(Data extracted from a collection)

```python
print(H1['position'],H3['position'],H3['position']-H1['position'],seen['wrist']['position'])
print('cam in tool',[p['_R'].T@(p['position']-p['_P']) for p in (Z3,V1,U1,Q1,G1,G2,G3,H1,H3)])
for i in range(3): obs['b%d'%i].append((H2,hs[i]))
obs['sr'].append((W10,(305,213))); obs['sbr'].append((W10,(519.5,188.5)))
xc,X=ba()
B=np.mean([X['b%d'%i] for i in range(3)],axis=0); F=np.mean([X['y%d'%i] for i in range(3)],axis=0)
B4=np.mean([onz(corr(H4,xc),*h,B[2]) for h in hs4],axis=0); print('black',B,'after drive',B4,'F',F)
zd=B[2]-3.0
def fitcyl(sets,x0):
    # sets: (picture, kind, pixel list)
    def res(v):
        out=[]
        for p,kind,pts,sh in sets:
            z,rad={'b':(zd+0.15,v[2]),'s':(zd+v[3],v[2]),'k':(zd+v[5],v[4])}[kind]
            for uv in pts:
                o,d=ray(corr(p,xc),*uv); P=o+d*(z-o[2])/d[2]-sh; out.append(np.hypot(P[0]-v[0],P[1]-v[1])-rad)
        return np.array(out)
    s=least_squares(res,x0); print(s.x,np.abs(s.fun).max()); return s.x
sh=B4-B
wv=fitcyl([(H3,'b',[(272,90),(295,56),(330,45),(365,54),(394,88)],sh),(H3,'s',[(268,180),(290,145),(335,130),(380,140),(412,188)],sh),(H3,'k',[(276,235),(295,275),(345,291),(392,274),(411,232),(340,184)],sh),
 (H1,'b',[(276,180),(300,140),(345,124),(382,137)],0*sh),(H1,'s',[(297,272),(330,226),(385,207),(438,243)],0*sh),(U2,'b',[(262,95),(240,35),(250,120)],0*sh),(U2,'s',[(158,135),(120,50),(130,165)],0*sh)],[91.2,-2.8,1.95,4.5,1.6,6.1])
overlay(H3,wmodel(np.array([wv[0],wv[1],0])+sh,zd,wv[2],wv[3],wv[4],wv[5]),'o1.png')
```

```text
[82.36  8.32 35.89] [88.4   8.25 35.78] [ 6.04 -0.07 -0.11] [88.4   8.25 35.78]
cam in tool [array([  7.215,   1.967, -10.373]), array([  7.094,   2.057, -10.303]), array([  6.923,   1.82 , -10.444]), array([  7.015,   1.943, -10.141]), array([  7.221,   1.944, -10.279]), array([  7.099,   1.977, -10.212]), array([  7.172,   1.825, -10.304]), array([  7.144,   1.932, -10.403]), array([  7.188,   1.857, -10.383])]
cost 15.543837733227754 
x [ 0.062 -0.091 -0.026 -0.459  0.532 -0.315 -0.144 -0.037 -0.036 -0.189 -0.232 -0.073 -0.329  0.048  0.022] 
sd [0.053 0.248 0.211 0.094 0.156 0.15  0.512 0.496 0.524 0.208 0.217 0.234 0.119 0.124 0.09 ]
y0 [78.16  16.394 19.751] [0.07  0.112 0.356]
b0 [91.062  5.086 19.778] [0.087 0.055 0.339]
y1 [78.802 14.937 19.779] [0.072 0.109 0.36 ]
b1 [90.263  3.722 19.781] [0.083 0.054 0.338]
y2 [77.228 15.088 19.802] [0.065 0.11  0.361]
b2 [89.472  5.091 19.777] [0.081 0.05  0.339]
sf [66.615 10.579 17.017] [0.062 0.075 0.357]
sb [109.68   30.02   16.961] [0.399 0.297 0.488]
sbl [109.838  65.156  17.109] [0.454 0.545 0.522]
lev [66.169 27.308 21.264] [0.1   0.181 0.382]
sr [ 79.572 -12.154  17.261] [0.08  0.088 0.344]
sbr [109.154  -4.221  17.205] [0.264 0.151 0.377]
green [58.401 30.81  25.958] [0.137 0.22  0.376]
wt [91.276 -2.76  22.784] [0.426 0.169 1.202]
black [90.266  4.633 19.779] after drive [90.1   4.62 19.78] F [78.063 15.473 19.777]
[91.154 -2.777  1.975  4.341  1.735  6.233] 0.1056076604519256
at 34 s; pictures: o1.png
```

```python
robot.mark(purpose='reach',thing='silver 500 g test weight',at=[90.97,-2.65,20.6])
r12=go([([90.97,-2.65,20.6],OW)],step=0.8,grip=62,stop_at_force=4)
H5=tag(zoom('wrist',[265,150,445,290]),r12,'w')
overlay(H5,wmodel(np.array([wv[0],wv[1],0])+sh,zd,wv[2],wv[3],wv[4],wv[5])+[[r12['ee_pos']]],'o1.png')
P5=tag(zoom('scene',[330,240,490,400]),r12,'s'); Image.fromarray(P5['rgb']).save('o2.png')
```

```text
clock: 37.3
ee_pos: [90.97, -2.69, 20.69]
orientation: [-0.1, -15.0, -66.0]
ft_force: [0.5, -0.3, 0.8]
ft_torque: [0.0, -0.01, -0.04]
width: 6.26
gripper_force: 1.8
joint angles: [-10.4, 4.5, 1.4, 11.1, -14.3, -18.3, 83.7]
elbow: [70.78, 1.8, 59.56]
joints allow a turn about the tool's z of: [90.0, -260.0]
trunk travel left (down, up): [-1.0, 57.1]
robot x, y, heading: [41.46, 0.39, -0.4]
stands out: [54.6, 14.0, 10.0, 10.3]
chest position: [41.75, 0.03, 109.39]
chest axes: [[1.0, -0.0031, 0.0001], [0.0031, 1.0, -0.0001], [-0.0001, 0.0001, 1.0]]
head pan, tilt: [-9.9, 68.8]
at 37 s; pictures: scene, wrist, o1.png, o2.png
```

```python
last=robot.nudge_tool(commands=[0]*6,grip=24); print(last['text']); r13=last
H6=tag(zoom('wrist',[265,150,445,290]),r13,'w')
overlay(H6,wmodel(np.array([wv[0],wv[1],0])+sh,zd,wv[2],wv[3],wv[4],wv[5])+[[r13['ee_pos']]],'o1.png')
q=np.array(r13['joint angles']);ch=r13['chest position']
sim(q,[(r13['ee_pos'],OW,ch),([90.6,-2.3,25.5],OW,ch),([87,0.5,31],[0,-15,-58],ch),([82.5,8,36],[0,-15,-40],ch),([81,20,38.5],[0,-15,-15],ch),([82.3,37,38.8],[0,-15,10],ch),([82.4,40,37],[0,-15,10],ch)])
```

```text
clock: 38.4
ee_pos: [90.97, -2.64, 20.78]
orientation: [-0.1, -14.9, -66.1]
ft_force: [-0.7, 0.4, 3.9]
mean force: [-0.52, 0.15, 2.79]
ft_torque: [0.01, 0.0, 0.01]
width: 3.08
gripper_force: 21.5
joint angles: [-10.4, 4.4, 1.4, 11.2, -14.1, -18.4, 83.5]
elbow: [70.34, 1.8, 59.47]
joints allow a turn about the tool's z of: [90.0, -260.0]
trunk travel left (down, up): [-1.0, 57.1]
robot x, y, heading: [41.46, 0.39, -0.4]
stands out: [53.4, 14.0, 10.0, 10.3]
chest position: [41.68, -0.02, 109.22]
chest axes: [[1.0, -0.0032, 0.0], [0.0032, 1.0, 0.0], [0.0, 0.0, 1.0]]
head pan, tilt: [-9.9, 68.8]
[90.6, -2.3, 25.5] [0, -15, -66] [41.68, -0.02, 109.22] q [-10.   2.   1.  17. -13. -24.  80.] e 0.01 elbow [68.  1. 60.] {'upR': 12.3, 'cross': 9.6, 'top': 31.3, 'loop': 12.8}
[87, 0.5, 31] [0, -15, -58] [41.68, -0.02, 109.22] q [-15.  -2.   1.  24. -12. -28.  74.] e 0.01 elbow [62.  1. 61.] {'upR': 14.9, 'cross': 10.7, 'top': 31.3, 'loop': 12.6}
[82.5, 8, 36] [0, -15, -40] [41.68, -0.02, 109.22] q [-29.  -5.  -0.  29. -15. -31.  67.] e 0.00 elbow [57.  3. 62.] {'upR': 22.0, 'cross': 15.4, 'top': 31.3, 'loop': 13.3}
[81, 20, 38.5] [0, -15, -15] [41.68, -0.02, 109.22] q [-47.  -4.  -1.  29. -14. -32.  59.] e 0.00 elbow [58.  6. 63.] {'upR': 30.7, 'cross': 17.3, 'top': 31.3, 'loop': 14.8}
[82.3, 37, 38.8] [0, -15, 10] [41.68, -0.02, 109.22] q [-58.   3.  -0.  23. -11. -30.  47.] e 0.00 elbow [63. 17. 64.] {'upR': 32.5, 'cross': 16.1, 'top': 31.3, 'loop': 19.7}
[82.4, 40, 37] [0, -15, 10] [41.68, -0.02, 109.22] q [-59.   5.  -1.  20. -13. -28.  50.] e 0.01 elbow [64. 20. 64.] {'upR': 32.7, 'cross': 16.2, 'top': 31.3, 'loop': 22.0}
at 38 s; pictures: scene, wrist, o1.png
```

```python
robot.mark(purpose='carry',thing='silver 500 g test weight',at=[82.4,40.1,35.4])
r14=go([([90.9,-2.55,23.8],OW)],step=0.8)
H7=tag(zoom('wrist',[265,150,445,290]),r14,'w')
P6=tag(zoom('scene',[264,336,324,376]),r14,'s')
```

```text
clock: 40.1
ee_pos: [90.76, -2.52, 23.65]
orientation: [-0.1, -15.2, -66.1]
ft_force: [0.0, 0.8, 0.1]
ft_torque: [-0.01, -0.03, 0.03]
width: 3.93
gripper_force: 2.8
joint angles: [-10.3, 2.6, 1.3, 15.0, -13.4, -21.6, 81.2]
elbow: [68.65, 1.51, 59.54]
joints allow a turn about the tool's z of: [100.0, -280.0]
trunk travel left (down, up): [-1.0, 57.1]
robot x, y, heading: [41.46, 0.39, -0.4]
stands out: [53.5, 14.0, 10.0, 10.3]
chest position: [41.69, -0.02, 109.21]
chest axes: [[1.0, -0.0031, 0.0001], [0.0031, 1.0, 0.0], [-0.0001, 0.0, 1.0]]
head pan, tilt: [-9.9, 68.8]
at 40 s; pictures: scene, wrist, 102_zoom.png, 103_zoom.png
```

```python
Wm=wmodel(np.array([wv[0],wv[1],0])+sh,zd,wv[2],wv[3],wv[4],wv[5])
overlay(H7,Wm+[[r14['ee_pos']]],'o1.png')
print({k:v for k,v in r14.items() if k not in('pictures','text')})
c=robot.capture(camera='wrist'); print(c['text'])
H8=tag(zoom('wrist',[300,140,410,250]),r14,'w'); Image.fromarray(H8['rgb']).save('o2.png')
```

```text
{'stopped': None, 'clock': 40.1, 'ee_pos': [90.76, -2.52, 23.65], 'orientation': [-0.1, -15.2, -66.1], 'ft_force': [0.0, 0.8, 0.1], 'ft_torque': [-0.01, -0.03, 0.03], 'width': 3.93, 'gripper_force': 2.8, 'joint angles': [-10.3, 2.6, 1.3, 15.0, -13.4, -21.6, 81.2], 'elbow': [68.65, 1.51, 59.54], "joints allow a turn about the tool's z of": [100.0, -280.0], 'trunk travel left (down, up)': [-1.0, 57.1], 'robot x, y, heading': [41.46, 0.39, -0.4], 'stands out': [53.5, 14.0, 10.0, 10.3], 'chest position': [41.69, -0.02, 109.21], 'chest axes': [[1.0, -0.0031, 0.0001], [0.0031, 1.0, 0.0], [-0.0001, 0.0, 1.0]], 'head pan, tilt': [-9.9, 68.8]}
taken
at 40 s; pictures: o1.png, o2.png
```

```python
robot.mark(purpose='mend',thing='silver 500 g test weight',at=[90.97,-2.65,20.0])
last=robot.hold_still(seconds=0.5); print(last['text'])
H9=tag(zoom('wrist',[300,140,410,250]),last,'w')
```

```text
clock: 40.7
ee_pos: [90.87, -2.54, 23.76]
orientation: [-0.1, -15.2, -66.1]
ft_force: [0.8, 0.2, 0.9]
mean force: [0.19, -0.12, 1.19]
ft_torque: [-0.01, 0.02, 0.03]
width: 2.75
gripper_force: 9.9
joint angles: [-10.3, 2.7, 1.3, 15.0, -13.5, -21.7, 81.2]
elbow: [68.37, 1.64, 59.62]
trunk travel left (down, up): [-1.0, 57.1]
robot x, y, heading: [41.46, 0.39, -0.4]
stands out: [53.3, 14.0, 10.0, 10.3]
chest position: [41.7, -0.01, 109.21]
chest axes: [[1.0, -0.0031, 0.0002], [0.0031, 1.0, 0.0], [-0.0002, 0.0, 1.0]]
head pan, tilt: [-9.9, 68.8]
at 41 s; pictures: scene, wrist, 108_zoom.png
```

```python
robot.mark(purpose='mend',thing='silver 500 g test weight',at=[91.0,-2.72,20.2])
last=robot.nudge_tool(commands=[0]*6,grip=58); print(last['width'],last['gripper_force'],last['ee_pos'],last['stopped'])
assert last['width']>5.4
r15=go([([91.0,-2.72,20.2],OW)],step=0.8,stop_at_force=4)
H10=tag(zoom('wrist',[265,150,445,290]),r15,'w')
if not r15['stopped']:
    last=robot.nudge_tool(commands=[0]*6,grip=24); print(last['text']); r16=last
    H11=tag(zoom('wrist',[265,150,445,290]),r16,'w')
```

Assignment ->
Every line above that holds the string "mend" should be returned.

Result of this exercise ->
robot.mark(purpose='mend',thing='silver 500 g test weight',at=[90.97,-2.65,20.0])
robot.mark(purpose='mend',thing='silver 500 g test weight',at=[91.0,-2.72,20.2])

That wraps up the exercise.